Sostenibilità è anche proteggere dall’estinzione le tecniche della coltivazione di perle, «una coltura che è anche cultura - prosegue Cavalieri - e che si trasmette fra generazioni. È un lavoro molto duro, si vive per lungo tempo in mari anche pericolosi. Ma c’è un legame profondo con le ostriche: quando se ne prendono cura gli operatori parlano con loro, come fossero animali domestici».
Una cura necessaria, anche perché il tasso di mortalità delle ostriche può sfiorare il 75%: «Per questo anche le perle non commerciabili vengono riutilizzate in altri ambiti, per esempio nella moda», nota Cavalieri, che sottolinea anche come la produzione di perle sia una delle più tracciate dell’industria dei preziosi, anche perché le realtà in grado di produrre perle di ottima qualità sono in numero limitato.

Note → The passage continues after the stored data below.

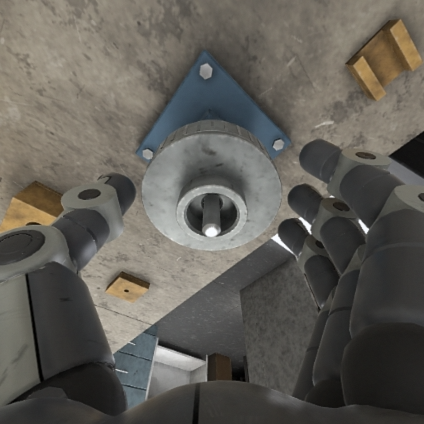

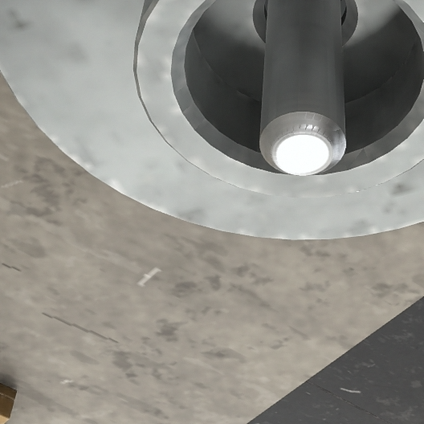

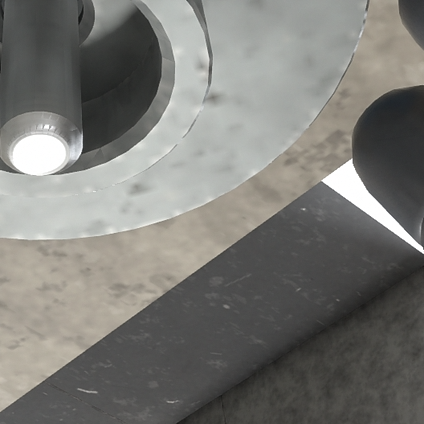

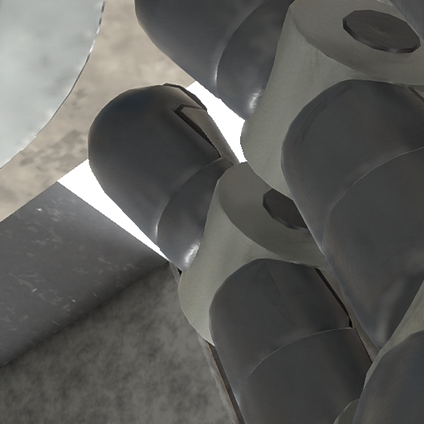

Le perle sono peraltro sempre più richieste dal mercato (anche perché indossate oggi anche dagli uomini, come è stato fino ai primi del Novecento, quando la perla è diventata gemma “femminile”): Mikimoto, il gruppo giapponese che ha lanciato la produzione di perle un secolo fa, ha deciso di recente di aumentare il prezzo delle sue Akoya anche del 20%. Il Qatar, che fino alla scoperta del petrolio nel 1939 era un Paese che esportava perle come gli altri del Golfo Persico, sta tornando alle origini con l’Abu Dhabi Pearls Project, che punta a produrre almeno 20mila perle di alta qualità all’anno. Mentre anche India e Bangladesh si stanno affacciando su questo rilucente mercato.